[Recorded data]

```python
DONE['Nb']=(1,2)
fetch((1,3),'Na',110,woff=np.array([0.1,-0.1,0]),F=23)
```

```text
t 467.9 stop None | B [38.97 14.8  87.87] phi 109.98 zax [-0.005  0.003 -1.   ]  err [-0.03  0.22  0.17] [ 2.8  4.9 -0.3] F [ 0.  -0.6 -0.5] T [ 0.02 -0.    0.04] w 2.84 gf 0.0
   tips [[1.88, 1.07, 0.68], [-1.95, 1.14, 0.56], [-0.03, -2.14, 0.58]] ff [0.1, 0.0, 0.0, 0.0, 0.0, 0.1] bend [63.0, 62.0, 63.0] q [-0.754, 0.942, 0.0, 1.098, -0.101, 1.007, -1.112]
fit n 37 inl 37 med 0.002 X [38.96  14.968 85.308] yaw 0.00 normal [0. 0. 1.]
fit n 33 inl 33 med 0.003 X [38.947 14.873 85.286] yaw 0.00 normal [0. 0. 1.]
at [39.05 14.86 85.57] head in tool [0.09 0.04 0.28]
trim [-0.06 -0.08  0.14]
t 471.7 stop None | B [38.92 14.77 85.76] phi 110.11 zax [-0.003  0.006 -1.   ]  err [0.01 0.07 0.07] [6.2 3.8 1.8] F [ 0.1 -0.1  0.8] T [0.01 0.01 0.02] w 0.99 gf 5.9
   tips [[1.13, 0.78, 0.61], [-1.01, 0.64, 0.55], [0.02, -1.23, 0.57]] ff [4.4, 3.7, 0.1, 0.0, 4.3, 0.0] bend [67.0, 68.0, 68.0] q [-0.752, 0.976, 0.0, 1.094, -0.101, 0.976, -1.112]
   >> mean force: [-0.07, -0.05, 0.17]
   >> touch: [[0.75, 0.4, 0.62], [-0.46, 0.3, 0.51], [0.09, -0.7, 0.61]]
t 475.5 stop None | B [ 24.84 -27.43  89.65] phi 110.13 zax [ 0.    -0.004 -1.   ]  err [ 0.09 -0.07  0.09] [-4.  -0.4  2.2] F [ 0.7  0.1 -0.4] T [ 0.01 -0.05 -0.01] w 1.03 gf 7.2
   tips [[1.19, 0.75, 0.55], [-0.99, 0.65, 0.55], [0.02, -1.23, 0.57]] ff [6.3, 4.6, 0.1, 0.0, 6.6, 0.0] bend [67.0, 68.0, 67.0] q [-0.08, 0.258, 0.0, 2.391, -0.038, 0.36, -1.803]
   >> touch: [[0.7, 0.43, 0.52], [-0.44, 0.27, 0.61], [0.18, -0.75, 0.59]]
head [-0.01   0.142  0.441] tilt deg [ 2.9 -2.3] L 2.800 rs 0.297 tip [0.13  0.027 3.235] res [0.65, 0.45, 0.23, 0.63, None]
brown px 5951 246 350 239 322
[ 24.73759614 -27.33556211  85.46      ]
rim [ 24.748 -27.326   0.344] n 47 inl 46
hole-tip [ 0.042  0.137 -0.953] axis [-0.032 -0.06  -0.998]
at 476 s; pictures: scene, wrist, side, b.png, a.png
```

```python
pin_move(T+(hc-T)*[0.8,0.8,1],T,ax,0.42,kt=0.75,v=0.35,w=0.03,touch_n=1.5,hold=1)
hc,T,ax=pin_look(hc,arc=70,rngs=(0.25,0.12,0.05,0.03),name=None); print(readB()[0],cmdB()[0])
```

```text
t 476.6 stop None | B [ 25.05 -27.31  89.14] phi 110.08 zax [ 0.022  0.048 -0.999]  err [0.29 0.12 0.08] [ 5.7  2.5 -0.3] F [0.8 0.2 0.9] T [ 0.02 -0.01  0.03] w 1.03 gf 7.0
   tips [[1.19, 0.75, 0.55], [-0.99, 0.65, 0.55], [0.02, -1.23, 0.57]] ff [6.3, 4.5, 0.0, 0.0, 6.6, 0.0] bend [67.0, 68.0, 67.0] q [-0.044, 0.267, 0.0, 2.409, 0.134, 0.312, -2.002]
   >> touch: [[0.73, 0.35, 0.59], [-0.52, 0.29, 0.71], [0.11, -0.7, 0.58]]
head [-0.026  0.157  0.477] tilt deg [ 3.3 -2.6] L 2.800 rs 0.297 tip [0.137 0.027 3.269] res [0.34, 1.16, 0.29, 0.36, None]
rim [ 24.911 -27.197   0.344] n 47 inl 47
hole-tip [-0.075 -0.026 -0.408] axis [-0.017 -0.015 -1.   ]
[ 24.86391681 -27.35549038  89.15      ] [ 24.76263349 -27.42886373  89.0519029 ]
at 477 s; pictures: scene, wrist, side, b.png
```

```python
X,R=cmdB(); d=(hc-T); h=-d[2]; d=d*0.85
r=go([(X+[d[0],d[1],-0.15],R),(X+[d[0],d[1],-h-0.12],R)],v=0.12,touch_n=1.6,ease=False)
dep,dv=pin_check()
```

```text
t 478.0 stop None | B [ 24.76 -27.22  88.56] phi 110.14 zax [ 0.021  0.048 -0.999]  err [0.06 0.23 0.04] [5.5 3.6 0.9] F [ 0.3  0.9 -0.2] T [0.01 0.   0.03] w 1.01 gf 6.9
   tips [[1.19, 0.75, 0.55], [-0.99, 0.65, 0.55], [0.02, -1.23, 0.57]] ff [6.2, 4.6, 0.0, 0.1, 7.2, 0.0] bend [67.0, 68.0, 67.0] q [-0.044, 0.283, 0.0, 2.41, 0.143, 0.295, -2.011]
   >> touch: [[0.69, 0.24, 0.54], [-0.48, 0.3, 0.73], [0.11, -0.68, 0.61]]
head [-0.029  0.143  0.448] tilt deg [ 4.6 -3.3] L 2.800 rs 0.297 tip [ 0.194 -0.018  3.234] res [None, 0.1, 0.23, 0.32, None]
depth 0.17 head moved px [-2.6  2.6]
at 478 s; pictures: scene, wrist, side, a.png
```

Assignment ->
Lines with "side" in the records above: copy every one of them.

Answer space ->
at 476 s; pictures: scene, wrist, side, b.png, a.png
at 477 s; pictures: scene, wrist, side, b.png
at 478 s; pictures: scene, wrist, side, a.png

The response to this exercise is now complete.